圧巻の逆転劇に、弟子もファンも目を丸くした。8組の師弟により“最強の師弟”を決める超早指し戦「ABEMA師弟トーナメント2022」の予選Aリーグ2位決定1回戦、チーム鈴木とチーム豊川が12月17日に放送された。第1局は豊川孝弘七段(55)と梶浦宏孝七段(27)の一戦に。最終盤まで梶浦七段が優勢を築いていたが、豊川七段が王様の上部脱出から逆転勝利を引き寄せた。不屈の精神で若手気鋭から白星をもぎ取ると、弟子の渡辺和史五段(28)も「すごい、すごすぎる!」と大興奮の様子だった。
初手合いの両者。豊川七段は、梶浦七段の印象について「新婚さんで好青年、将棋は“居飛車党”。あとは今年の(第5回)ABEMAトーナメントで和史に3連敗したくらいしか知らない」と前情報は少ないようだが、気合は十分。「一手必殺、一手入魂で行くつもりです!」と元気に対局場へと向かった。
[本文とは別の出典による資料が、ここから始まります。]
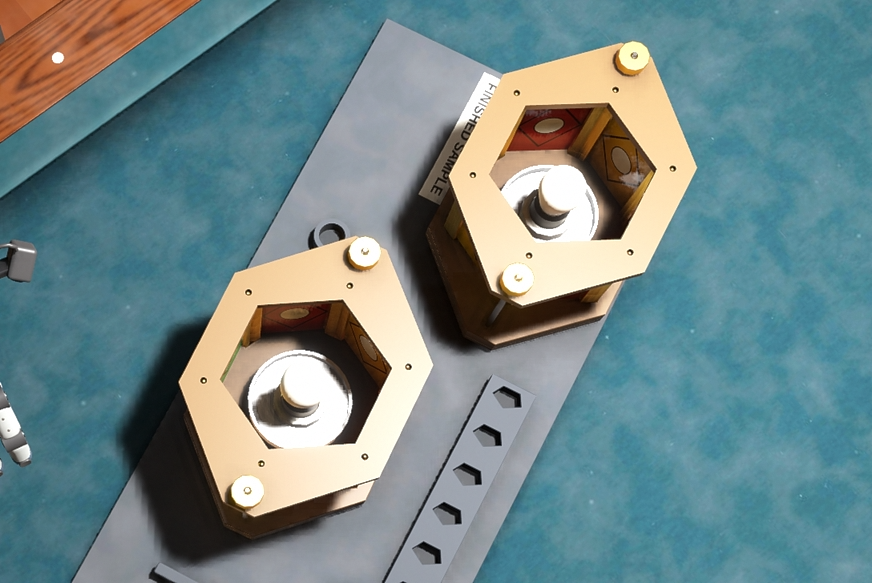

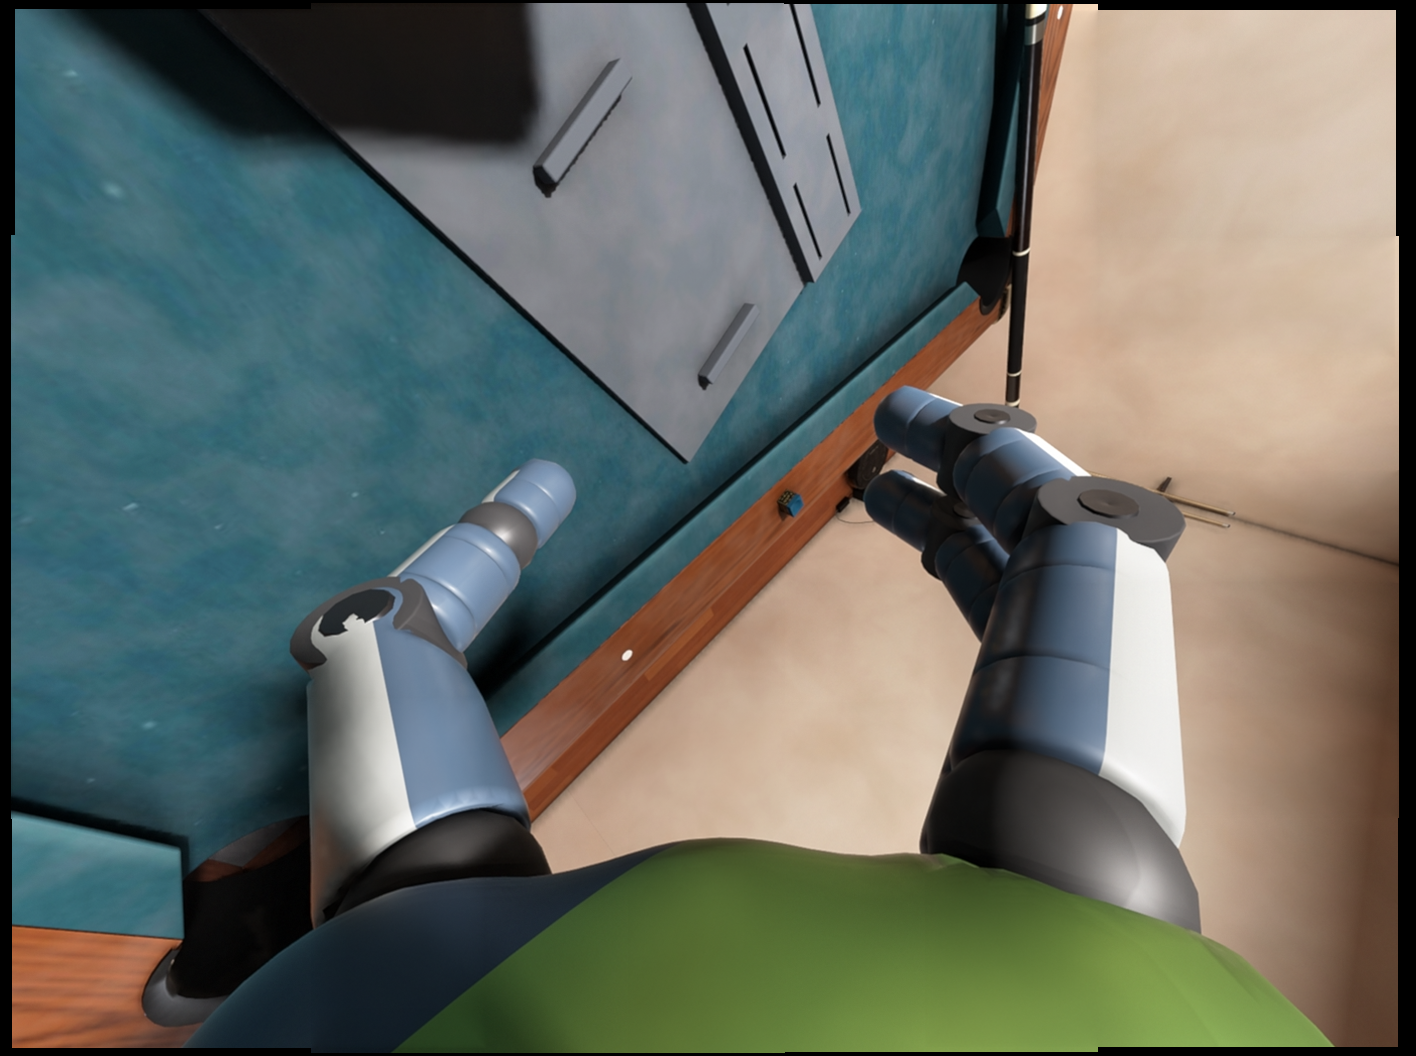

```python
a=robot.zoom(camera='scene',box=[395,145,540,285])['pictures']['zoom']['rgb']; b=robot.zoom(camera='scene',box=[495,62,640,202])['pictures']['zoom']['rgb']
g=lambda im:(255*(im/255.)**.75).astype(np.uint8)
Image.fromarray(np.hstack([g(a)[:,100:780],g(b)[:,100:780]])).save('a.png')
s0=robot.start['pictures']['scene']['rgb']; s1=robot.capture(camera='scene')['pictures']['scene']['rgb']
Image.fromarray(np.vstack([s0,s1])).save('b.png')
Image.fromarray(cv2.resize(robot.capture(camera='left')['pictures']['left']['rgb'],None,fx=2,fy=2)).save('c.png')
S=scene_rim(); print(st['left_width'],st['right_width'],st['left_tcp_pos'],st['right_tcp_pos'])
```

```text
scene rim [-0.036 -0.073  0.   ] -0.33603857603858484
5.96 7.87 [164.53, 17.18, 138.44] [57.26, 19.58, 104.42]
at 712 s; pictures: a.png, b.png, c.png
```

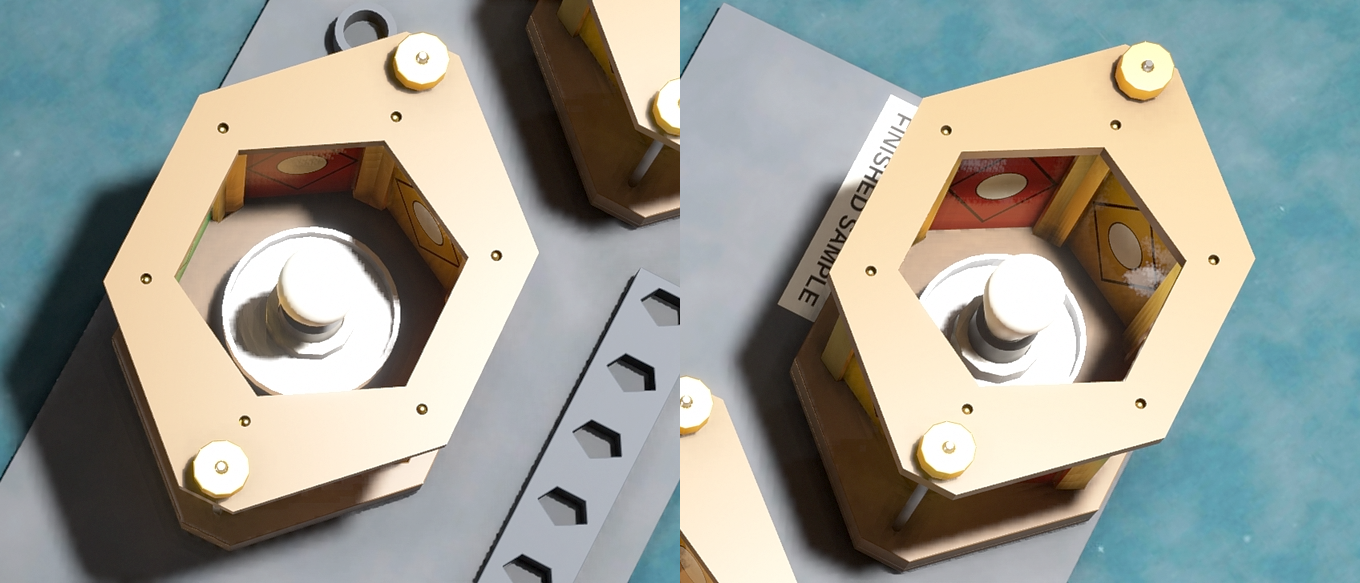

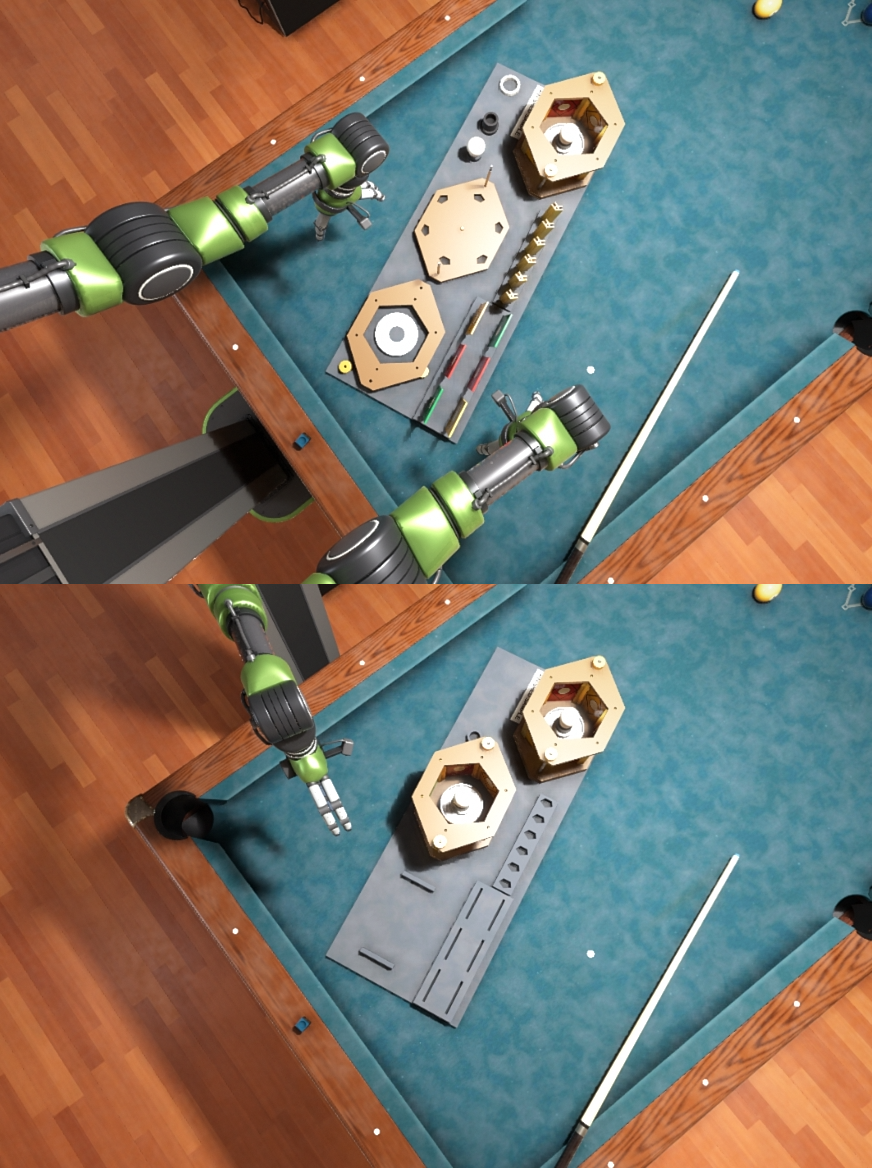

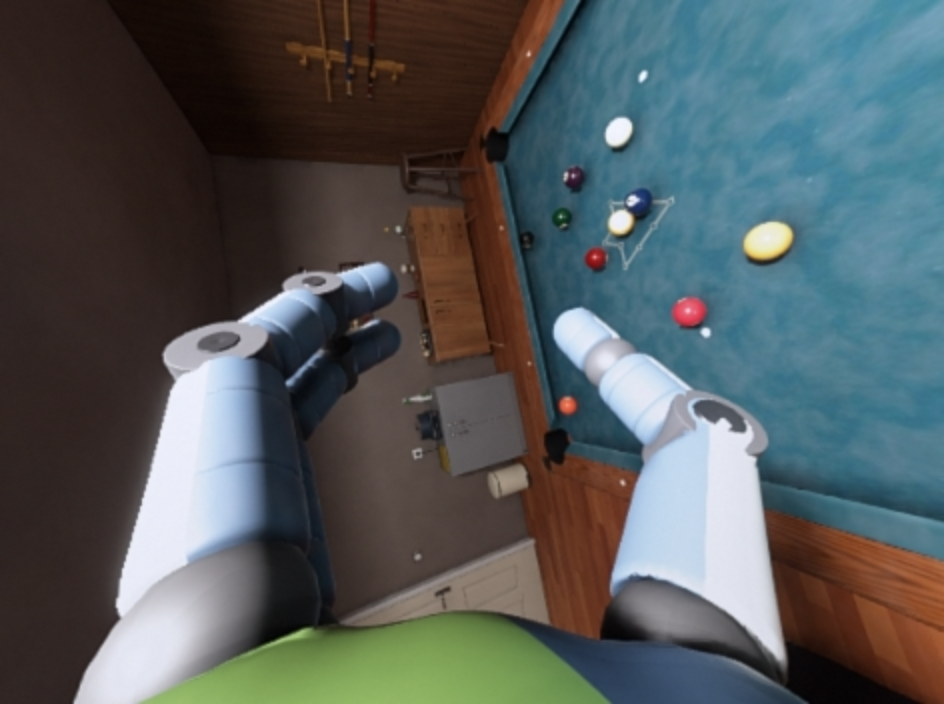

豊川七段の先手で、戦型は矢倉に。勢い良く指し進めるも、ペースを握ったのは梶浦七段だった。後手は銀取りを受けずに踏み込み、じわじわとリードを拡大。豊川七段は持ち時間に追われながら必死に粘り、なんとか逆転の道筋を探った。気持ちよく攻める梶浦七段の快勝かと思われたところで、豊川七段は玉の脱出を決断。梶浦七段の猛攻をぎりぎりでかわし上部を目指した。勝利目前だった梶浦七段は、秒読みの電子音に追われるように△4七銀。ここから豊川七段が逆転に成功し、大逆転で嬉しい先勝を飾った。
終局後、豊川七段は「ラッキーマンモスでしたね。序盤でダメにしたかと思っていたので、自分でも何が起こったのか…。フィッシャー恐るべし、です。“スティーブ・上部ズ(ジョブズ)”脱出!本当にラッキーでした。諦めないって大事ですね!」と得意のダジャレを交えて喜びを表現。モニター越しに師匠の逆転劇を見守った渡辺五段も「すごい、すごすぎる!」と拍手して大喜びの様子だった。
この逆転劇には、ファンも大興奮。「何がおきた!?」「事件キターー!」「かっちょええーーー!!」「気合で勝った」「勝ってダジャレに磨きがかかってる」「This is フィッシャー」「あきらめないのはマジで大事」と多数のコメントで埋め尽くされていた。
◆ABEMA師弟トーナメント 日本将棋連盟会長・佐藤康光九段の着想から生まれた大会。8組の師弟が予選でA、Bの2リーグに分かれてトーナメントを実施。2勝すれば勝ち抜け、2敗すれば敗退の変則で、2連勝なら1位通過、2勝1敗が2位通過となり、本戦トーナメントに進出する。対局は持ち時間5分、1手指すごとに5秒加算のフィッシャールールで、チームの対戦は予選、本戦通じて全て3本先取の5本勝負で行われる。第4局までは、どちらか一方の棋士が3局目を指すことはできない。